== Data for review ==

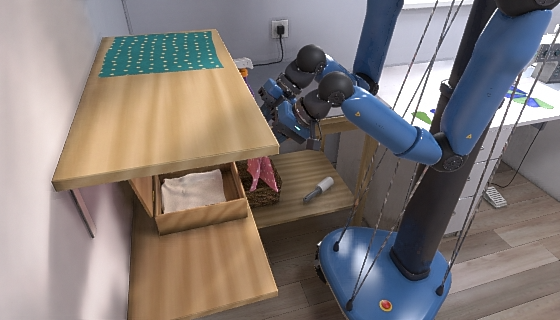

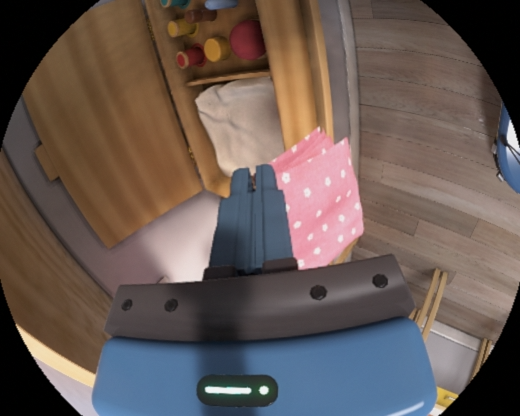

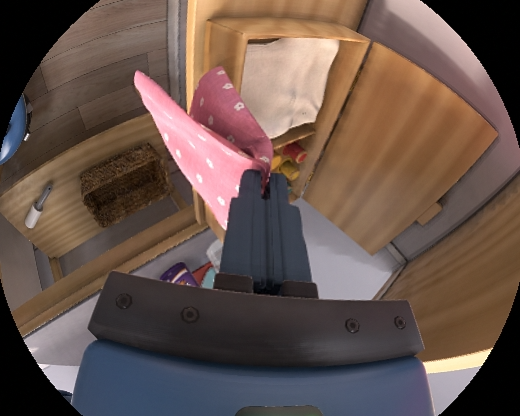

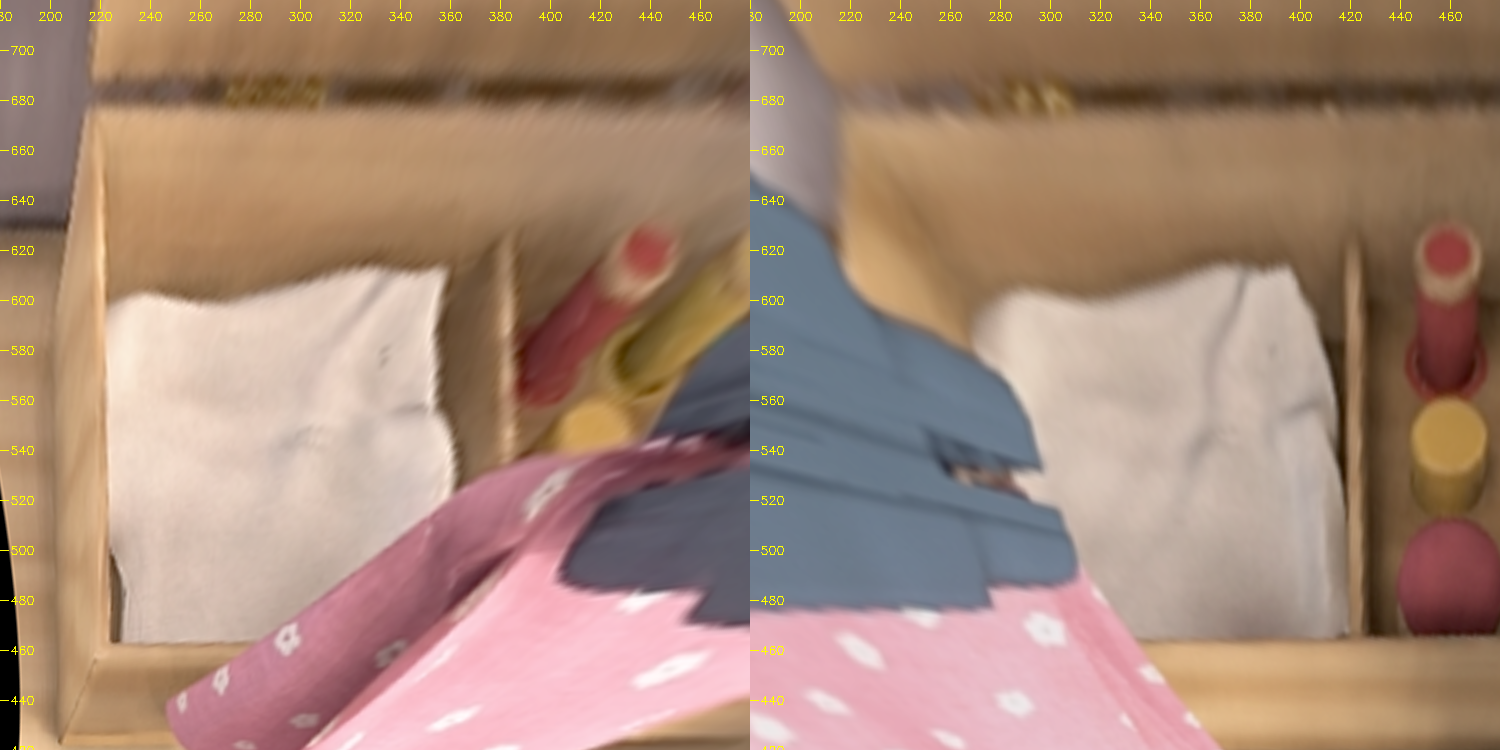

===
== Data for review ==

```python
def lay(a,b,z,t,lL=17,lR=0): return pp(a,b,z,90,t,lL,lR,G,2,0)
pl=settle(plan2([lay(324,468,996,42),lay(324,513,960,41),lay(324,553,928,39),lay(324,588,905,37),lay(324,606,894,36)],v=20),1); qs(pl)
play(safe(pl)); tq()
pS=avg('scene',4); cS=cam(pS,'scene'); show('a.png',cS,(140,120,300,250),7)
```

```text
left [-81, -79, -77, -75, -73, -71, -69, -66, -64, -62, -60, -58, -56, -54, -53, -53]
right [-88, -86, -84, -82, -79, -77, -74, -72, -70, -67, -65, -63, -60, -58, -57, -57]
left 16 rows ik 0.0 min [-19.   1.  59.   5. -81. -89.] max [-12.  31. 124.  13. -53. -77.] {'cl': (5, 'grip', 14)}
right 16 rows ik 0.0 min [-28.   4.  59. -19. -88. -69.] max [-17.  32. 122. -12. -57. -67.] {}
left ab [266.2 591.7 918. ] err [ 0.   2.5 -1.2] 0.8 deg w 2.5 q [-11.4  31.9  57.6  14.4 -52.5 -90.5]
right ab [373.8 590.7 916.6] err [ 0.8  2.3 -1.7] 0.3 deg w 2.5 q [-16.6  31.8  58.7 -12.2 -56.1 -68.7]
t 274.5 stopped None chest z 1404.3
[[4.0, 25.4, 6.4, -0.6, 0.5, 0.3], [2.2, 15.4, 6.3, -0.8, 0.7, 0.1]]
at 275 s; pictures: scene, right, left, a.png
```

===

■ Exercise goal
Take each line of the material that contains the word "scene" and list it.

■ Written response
pS=avg('scene',4); cS=cam(pS,'scene'); show('a.png',cS,(140,120,300,250),7)
at 275 s; pictures: scene, right, left, a.png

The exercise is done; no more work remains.